Counter-cyclical fiscal policy creates expectations in the same way as inflation-targeting creates expectations of inflation. India’s fiscal policy has not been counter-cyclical. Other countries follow them religiously. Details can be worked out and can and will be worked out. But the essential principle has to be that fiscal rules have to enable counter-cyclical fiscal policy, not make it pro-cyclical.

You have a whole chapter on ratings agencies. Some private economists have expressed concerns about a downgrade. Have you reached out to them?
Of course. There is engagement not only with ratings agencies, but with other international agencies as well. It is a continual one. We have made all the economic arguments. Economic rationale is very strong. Compared to the beginning of pandemic, we are in a stronger position. In the budget, we’ve provided for growth and a chapter in the survey makes it very clear growth leads to debt sustainability.

On growth estimates, is the government being conservative or is the Economic Survey more bullish?
The thought has been primarily to under-promise and over-deliver. It’s quite likely that our fiscal deficit will be lower than what has been mentioned. When you under-promise and over-deliver, it generates enormous credibility.

Given this strong emphasis on growth, can India tolerate slightly higher inflation?
The policies that we’ve implemented, working on both supply and demand, follow the template that we had after the Asian financial crisis – focusing on reforms, focusing on capital expenditure. So you have both – an increase in aggregate demand and increasing aggregate supply, which can enable growth without having to have a situation of high inflation.

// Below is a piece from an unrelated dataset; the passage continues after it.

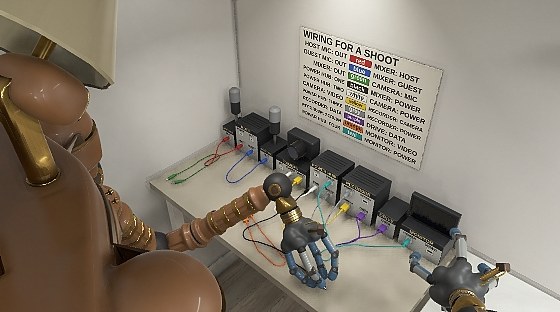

One likely disruption that is out there is financial markets being out of sync with fundamentals. How do you see it?
If you look at the post-budget market response, that is not a disconnect. That is actually reflecting the fundamentals because stock markets basically reflect future growth. The budget creates not only the prospect for growth in the coming year but also lays out important foundation for future years. The post-budget rally is reflecting what we’ve clearly highlighted in the survey, that India has actually shown its maturity in its policymaking. Policymaking can often be myopic. In contrast, in responding to Covid-19, India has actually been mature – taking some short-term pain for long-term gain.

Whether it’s the Covid management or demand-supply policies, reforms, people are putting their money where their mouth is. There is no question that there is liquidity, especially given the fiscal and the monetary part, but at the same time investors finally put their money where their mouth is. There is global liquidity that is looking for returns and India now I think offers that high return.

Many private economists have spoken about a K-shaped recovery, with only select sections of the economy growing. There is criticism that the budget has not done much for stressed sectors.
I have two responses to this. Firstly, if you will recall on the 31st of August, when the Q1 GDP numbers came, when we spoke about the V-shaped recovery in macro-economic indicators, that V-shaped recovery itself was doubted almost across the board. Now, we are glad that has actually transpired. Second, the part that I have already said is that compared to revenue expenditure, capital expenditure creates a lot more sustained increase in demand and supply. For instance, take the vaccination programme. I’ve said this before – vaccination can be a vaccine for the economy, especially to the services sector. Because once people get vaccinated, they can travel, do some of the contact-based services that they have been avoiding. That will really bring back the aggregate demand. Finally, economics is all about how to do the best with scarce resources. When you actually have, let’s say, ₹100 to invest and have two choices, one, which is basically where you invest ₹100 and get ₹98 from it, and another where you invest ₹100 and you get ₹245 in that year and ₹450 over the lifetime of that investment. For our personal investment, we’ll obviously choose the latter. It’s the same fiduciary responsibility to basically treat the taxpayers’ money as our own and do the same thing. That is what the fiduciary responsibility and that’s what Dharma also is. That’s what has been done.